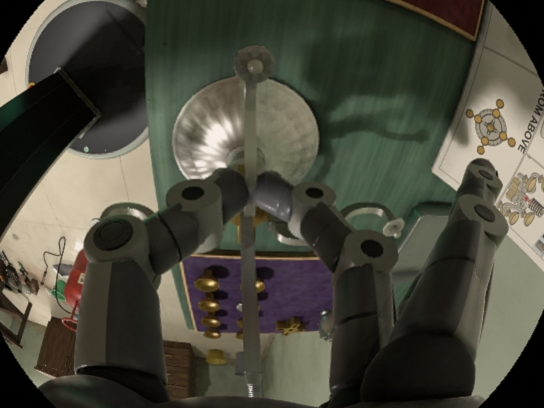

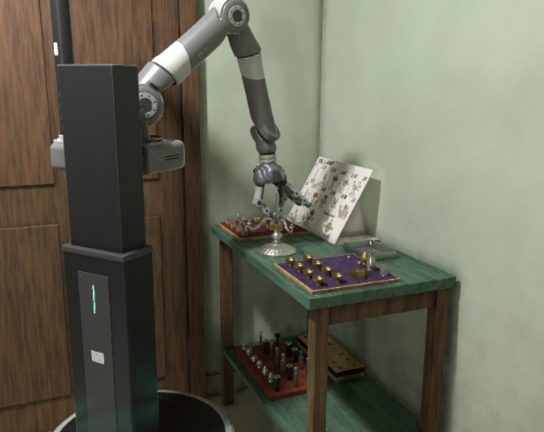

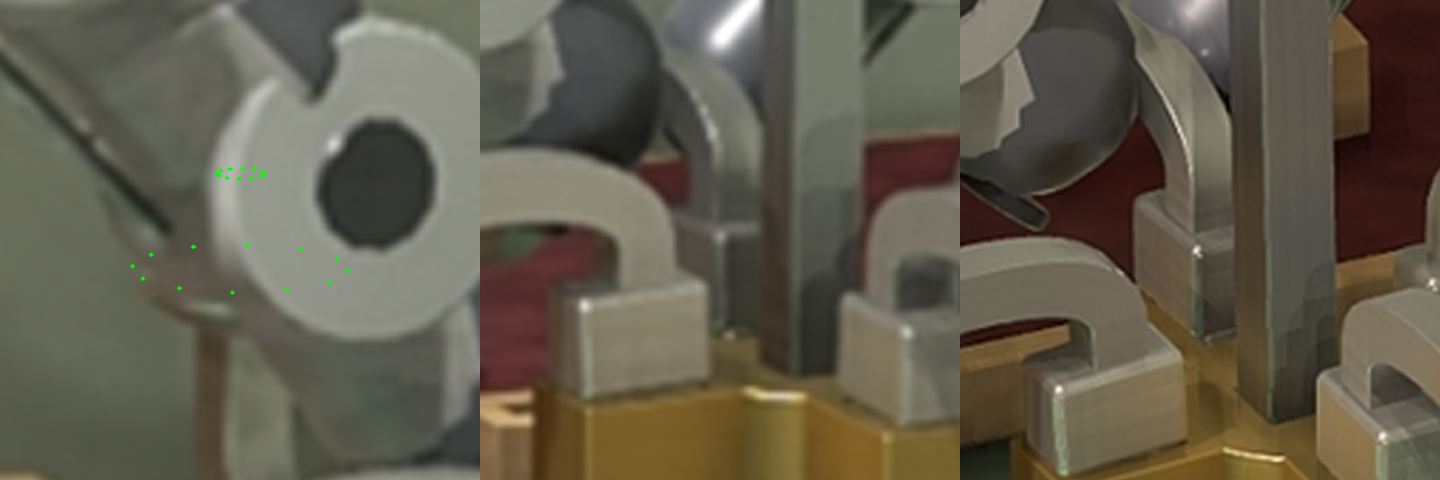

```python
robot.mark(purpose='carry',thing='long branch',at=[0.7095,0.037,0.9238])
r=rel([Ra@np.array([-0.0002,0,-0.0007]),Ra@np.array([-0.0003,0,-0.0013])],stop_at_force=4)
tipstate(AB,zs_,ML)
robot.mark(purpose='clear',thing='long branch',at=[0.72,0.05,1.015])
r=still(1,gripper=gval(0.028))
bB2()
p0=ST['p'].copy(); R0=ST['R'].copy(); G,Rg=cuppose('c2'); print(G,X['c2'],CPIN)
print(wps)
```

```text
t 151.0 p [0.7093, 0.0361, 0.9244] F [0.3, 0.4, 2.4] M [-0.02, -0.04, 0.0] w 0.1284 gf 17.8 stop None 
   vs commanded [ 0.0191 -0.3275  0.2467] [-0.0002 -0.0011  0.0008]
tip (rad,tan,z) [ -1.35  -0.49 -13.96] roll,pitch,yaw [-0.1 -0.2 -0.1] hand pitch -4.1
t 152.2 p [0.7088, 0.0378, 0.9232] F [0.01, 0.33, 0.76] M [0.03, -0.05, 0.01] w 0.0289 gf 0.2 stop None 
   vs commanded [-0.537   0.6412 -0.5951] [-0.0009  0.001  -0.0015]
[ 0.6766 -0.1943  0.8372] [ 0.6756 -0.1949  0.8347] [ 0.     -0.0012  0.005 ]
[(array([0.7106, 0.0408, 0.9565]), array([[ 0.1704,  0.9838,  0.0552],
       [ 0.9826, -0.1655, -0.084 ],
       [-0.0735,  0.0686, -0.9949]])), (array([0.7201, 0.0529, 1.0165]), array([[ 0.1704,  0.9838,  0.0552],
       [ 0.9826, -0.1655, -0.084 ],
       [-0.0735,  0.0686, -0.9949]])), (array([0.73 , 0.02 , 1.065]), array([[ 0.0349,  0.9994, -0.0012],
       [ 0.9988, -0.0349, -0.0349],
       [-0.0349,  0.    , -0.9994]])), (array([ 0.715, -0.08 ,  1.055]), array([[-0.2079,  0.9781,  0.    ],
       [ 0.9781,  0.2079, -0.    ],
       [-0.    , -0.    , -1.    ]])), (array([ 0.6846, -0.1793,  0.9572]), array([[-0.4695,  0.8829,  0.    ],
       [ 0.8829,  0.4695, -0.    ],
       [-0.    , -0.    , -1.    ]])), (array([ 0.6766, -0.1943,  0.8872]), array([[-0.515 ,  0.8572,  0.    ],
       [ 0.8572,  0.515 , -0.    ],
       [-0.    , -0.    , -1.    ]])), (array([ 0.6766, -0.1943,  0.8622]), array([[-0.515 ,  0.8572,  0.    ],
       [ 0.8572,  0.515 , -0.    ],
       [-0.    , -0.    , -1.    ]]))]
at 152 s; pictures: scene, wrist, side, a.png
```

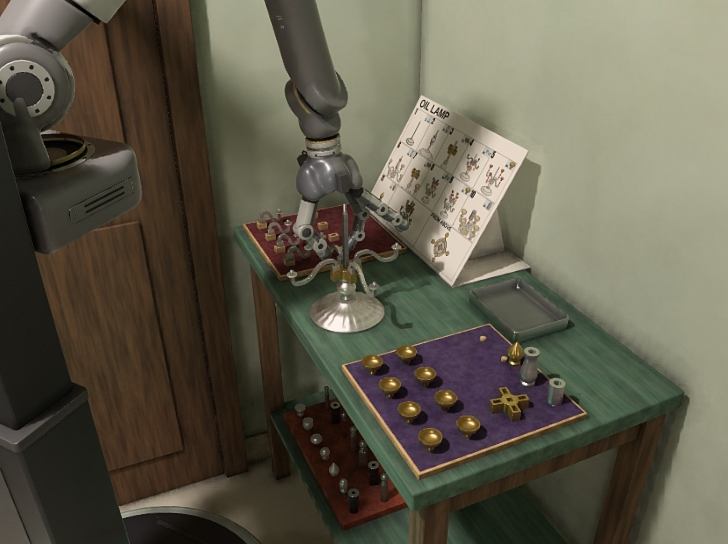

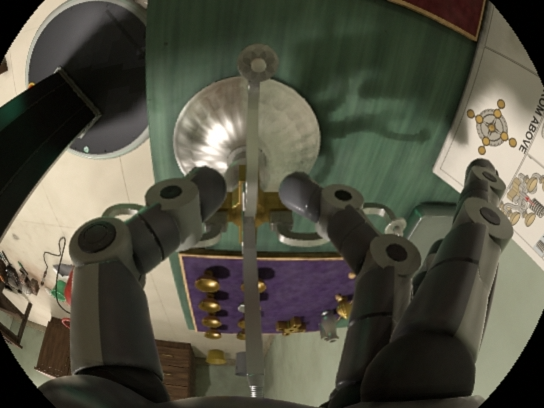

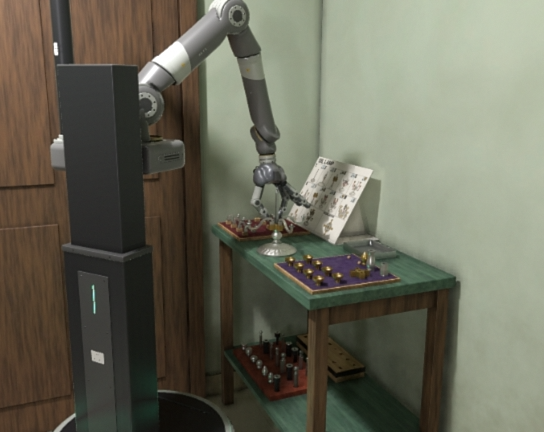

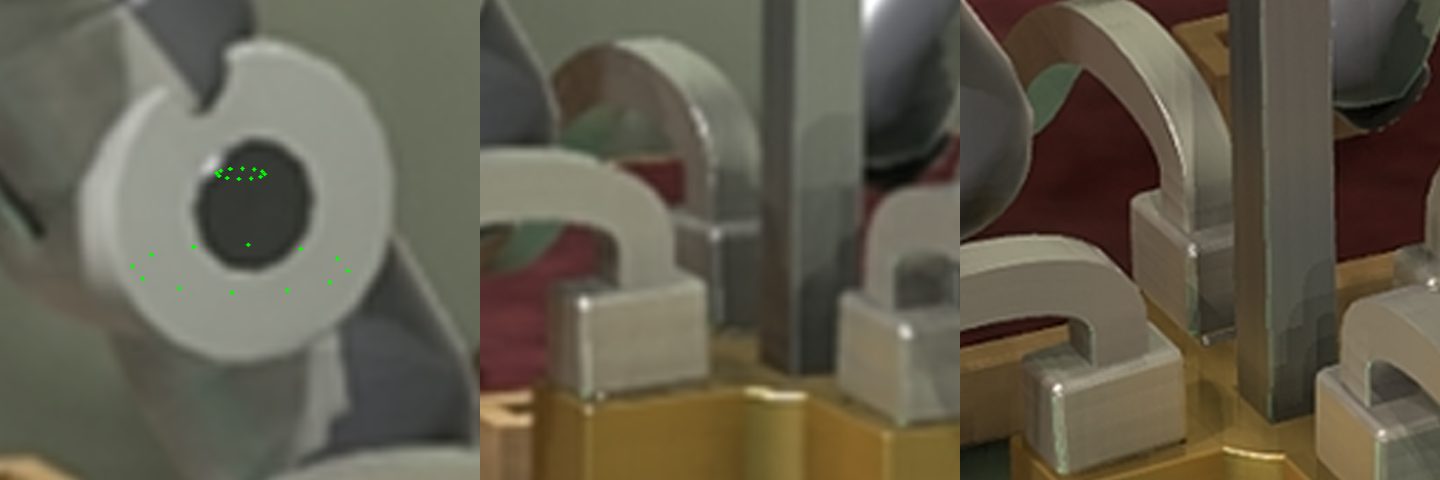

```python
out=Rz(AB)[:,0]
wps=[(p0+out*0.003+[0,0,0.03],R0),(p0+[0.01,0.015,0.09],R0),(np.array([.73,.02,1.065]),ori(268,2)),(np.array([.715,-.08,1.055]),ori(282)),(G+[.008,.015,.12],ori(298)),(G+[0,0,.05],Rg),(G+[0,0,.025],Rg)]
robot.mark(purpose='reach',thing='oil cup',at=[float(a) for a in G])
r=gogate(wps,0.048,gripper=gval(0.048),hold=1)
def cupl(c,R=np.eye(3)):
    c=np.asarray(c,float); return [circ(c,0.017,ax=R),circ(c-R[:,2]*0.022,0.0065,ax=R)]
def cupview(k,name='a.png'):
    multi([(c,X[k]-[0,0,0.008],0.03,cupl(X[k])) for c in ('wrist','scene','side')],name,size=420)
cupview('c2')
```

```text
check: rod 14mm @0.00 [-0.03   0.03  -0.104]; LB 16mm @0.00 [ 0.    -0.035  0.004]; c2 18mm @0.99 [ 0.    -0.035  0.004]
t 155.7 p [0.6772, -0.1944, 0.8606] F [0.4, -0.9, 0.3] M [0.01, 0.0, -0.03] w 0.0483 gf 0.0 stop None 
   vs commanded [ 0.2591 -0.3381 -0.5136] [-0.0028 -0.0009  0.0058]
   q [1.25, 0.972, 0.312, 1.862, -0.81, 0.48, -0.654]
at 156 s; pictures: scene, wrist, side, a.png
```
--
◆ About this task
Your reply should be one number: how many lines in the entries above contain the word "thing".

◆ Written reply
3